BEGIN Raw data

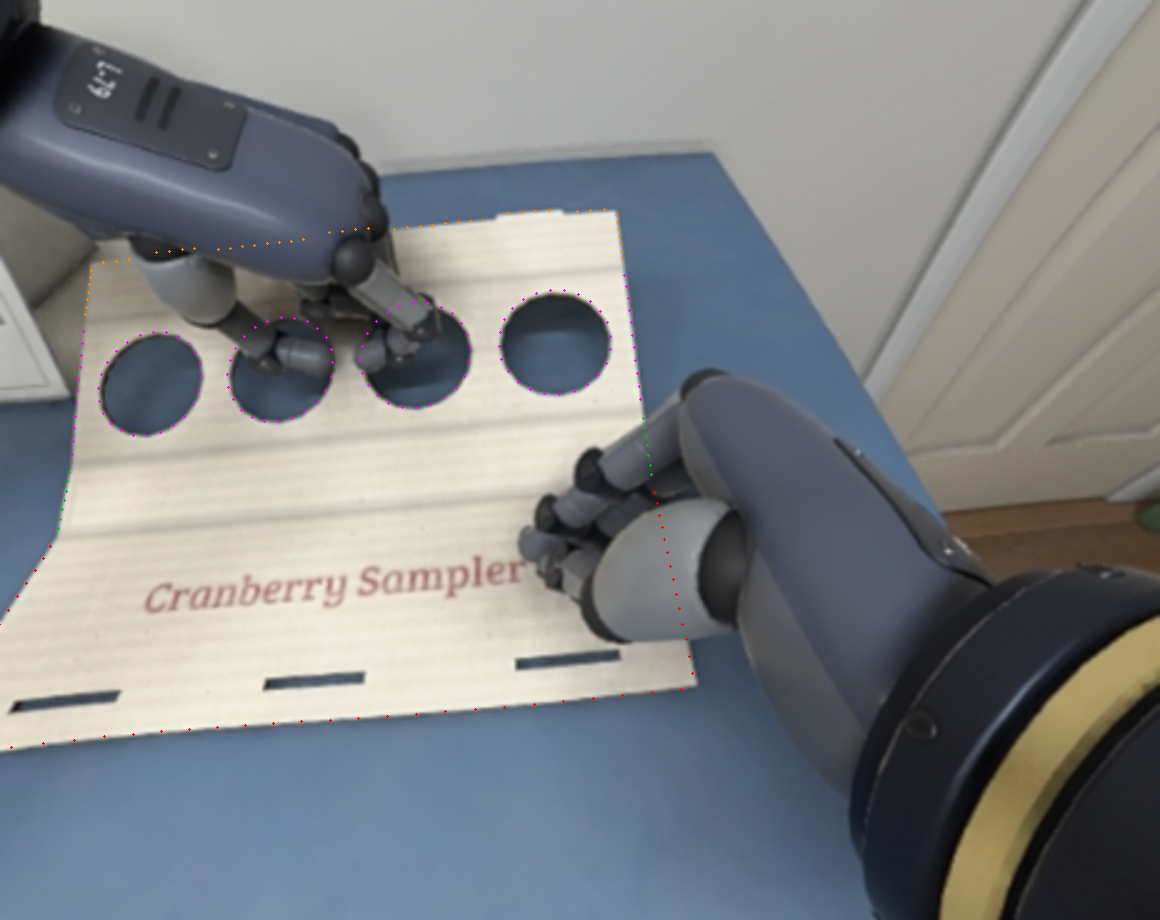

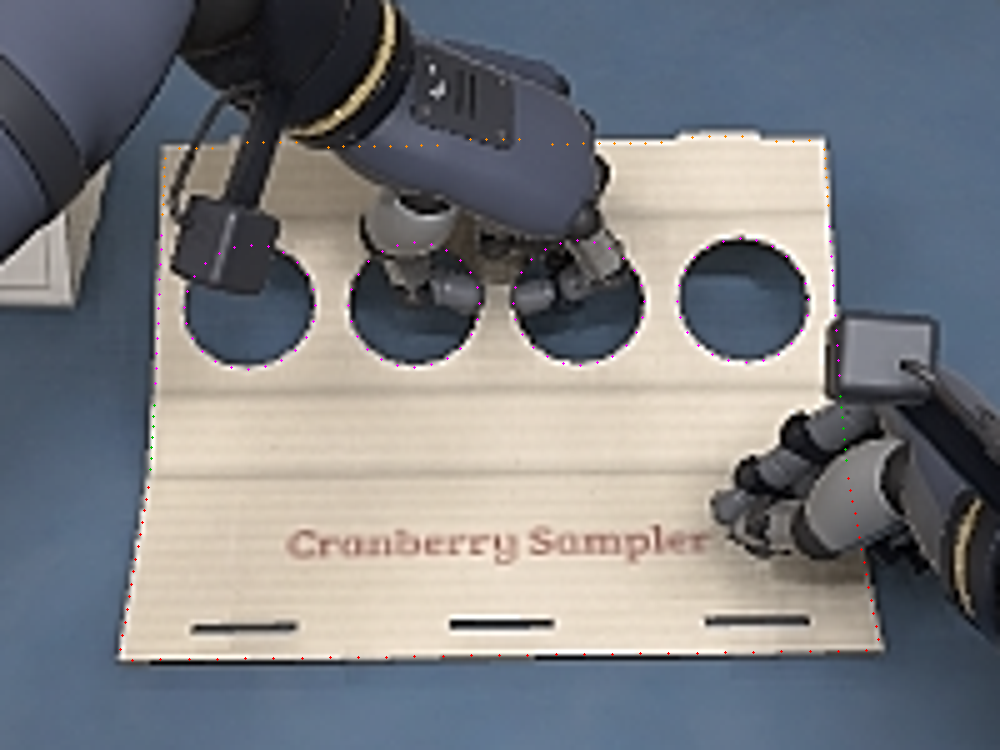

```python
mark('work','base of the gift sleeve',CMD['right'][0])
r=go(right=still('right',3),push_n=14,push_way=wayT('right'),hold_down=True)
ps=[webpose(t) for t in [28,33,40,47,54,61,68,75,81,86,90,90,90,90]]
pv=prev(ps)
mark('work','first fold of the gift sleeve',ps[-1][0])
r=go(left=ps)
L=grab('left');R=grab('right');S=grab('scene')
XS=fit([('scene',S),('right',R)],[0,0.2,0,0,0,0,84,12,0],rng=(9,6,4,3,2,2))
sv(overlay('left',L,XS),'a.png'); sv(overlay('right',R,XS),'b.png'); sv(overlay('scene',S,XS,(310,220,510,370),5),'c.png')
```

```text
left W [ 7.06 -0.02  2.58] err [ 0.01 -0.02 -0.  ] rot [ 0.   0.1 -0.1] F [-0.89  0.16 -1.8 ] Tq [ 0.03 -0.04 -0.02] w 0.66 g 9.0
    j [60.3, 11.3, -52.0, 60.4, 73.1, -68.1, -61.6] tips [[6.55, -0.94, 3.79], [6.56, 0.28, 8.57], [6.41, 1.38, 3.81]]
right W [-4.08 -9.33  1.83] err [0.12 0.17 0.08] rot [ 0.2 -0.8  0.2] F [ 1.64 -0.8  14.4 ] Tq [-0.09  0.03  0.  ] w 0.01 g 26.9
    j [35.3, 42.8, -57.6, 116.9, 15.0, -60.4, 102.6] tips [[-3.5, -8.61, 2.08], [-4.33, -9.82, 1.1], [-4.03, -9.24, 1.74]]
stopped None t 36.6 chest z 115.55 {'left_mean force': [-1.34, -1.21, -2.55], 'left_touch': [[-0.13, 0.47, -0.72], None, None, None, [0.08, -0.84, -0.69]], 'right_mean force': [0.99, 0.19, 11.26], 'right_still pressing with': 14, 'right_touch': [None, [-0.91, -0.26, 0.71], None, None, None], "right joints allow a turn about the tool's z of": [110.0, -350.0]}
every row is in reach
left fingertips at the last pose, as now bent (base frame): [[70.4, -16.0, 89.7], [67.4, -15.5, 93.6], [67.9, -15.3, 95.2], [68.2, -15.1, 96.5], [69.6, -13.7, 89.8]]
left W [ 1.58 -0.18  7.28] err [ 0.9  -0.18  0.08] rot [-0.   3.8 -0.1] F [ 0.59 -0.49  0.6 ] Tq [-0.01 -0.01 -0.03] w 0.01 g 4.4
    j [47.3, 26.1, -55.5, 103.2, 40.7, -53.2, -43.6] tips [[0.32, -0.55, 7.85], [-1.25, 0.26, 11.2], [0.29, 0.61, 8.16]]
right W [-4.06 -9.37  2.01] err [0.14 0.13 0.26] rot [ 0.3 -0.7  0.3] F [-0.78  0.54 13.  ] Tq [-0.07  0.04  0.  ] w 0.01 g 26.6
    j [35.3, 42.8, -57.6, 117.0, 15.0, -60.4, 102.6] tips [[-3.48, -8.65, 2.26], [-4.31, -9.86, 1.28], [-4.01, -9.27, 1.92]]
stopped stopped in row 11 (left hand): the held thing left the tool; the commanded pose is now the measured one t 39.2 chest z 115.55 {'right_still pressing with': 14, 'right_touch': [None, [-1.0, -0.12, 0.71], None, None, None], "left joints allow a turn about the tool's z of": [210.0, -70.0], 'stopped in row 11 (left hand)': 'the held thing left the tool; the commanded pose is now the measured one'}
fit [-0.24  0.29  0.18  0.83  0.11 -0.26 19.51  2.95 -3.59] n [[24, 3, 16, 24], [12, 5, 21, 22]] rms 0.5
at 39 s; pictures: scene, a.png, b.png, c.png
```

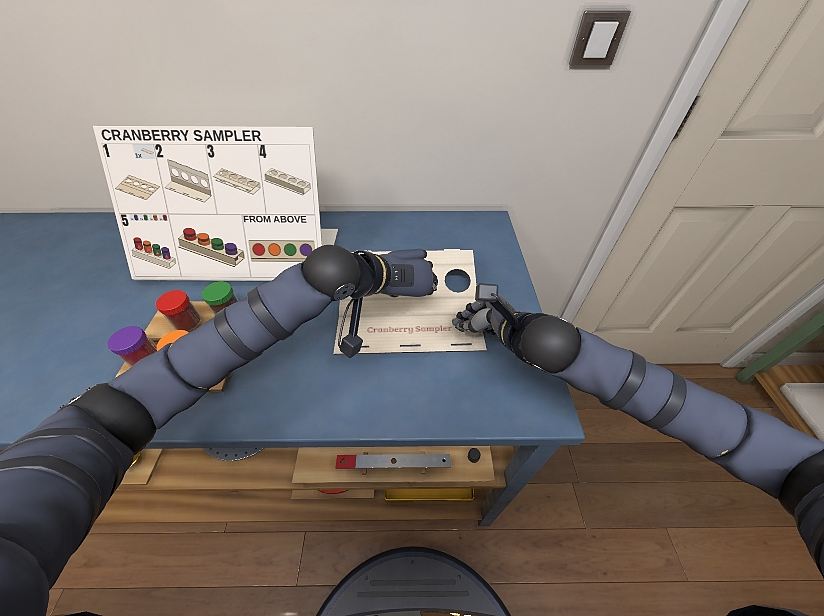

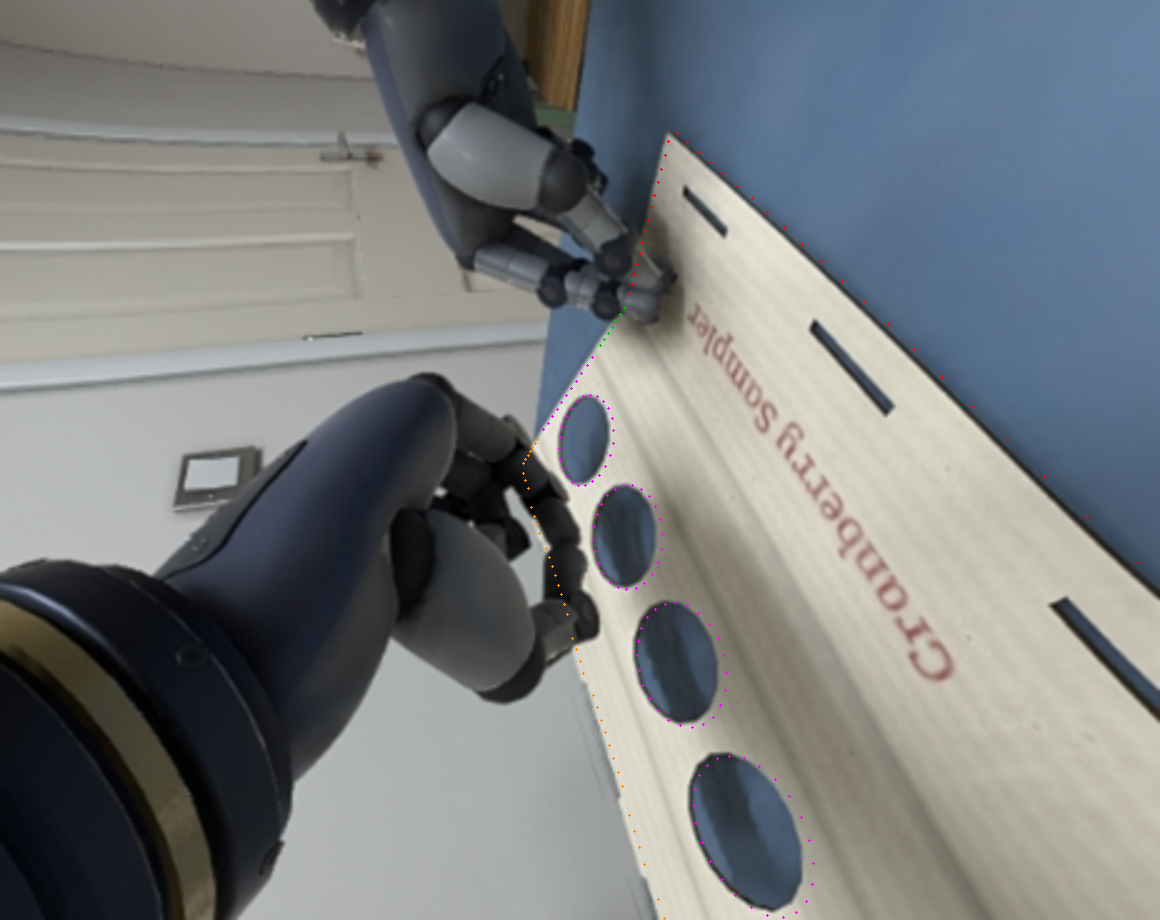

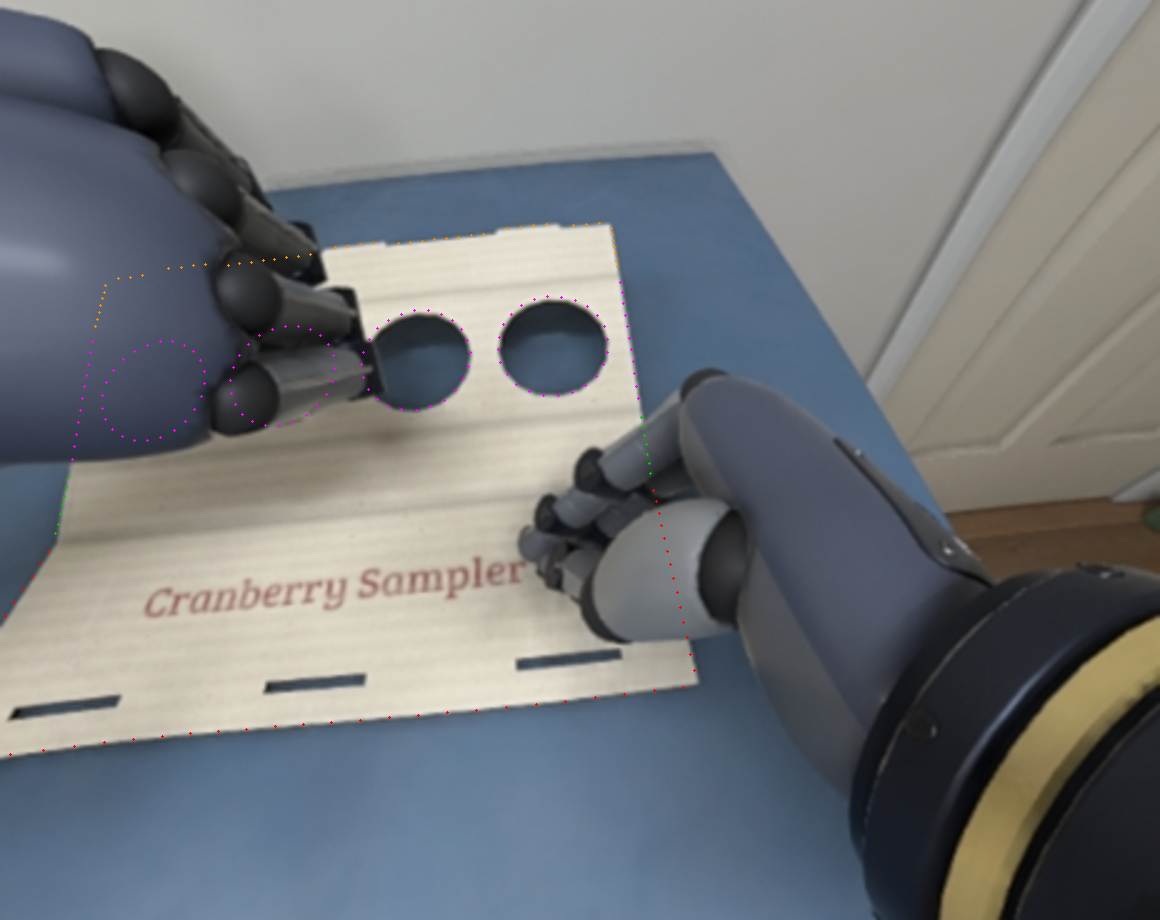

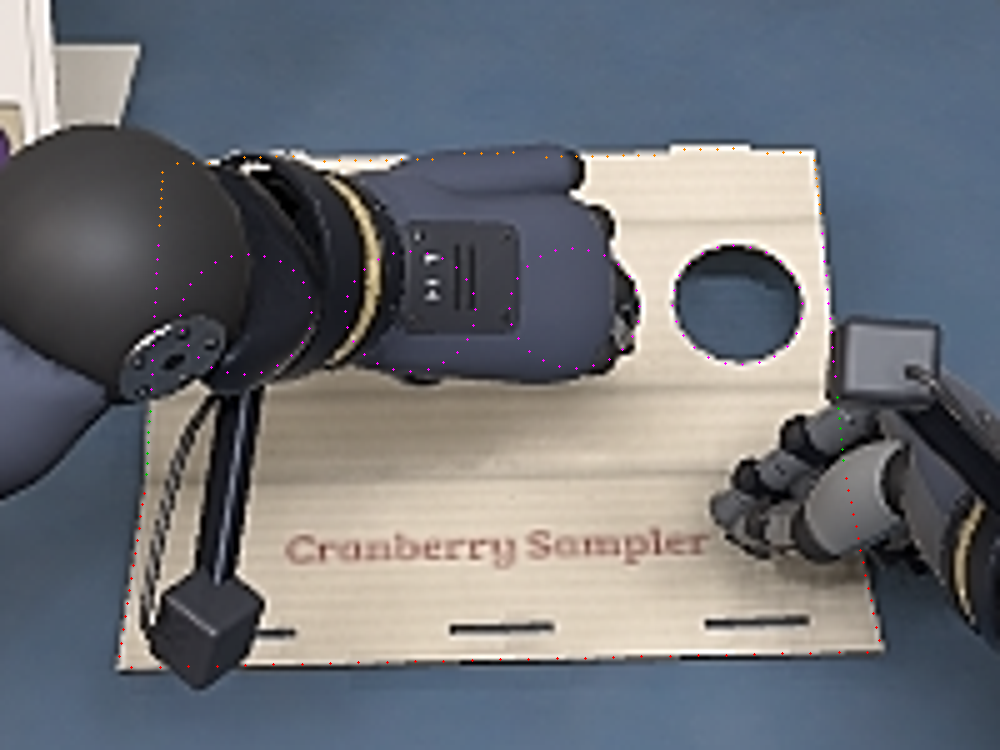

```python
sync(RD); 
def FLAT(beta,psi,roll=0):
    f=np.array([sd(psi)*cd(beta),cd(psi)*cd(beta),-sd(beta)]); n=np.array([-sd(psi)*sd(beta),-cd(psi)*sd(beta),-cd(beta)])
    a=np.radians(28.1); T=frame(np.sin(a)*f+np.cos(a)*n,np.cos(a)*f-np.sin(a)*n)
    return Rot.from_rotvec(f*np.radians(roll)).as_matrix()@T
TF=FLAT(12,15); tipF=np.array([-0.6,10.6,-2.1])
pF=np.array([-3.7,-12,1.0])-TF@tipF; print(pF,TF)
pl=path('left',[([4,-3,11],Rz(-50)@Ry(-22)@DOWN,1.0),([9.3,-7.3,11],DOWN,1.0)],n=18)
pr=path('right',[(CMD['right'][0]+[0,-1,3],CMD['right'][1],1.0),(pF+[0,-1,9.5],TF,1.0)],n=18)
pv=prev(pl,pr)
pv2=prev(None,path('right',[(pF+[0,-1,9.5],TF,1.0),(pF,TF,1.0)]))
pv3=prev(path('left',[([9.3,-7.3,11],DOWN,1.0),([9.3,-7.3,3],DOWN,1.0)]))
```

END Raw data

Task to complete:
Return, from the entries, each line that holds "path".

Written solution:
pl=path('left',[([4,-3,11],Rz(-50)@Ry(-22)@DOWN,1.0),([9.3,-7.3,11],DOWN,1.0)],n=18)
pr=path('right',[(CMD['right'][0]+[0,-1,3],CMD['right'][1],1.0),(pF+[0,-1,9.5],TF,1.0)],n=18)
pv2=prev(None,path('right',[(pF+[0,-1,9.5],TF,1.0),(pF,TF,1.0)]))
pv3=prev(path('left',[([9.3,-7.3,11],DOWN,1.0),([9.3,-7.3,3],DOWN,1.0)]))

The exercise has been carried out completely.